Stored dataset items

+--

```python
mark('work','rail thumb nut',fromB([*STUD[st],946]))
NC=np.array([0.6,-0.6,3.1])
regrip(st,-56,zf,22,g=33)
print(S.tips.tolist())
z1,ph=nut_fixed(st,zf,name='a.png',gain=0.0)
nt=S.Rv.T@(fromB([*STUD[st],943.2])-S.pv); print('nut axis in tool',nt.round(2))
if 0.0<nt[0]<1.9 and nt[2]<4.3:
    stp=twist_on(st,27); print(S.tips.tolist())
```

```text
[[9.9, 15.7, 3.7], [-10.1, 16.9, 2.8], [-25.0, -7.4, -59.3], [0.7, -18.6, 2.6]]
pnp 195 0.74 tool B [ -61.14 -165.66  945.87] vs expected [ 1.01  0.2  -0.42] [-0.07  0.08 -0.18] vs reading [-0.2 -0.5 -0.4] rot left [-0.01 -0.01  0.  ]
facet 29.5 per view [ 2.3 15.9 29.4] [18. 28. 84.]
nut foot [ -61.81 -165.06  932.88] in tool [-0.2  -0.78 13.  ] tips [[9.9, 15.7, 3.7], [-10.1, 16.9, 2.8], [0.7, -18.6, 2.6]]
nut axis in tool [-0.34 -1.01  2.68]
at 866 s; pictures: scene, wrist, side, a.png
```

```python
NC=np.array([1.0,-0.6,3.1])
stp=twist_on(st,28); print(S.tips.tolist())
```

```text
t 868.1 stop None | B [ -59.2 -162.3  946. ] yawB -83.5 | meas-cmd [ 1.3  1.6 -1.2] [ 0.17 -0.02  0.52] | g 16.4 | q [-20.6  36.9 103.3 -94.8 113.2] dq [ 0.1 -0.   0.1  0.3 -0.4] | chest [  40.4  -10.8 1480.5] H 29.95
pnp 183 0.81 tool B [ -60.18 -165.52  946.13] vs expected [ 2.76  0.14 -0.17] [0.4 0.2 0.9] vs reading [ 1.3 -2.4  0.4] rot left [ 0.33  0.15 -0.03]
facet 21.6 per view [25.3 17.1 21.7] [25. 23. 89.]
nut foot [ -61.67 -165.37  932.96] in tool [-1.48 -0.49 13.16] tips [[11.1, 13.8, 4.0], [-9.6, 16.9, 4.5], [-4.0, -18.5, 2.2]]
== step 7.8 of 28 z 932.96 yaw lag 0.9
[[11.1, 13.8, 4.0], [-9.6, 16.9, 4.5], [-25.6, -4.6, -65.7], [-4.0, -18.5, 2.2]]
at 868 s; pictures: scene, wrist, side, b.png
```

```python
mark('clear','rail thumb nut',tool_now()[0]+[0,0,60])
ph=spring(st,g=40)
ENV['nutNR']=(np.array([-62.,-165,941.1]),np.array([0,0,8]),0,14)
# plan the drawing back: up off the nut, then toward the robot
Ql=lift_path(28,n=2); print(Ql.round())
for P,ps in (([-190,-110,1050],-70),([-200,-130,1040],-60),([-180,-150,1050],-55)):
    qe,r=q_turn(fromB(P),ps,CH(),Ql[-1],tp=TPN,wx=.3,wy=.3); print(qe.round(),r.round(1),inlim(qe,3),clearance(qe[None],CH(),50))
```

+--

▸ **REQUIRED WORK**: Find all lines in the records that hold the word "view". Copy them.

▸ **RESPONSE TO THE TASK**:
facet 29.5 per view [ 2.3 15.9 29.4] [18. 28. 84.]
facet 21.6 per view [25.3 17.1 21.7] [25. 23. 89.]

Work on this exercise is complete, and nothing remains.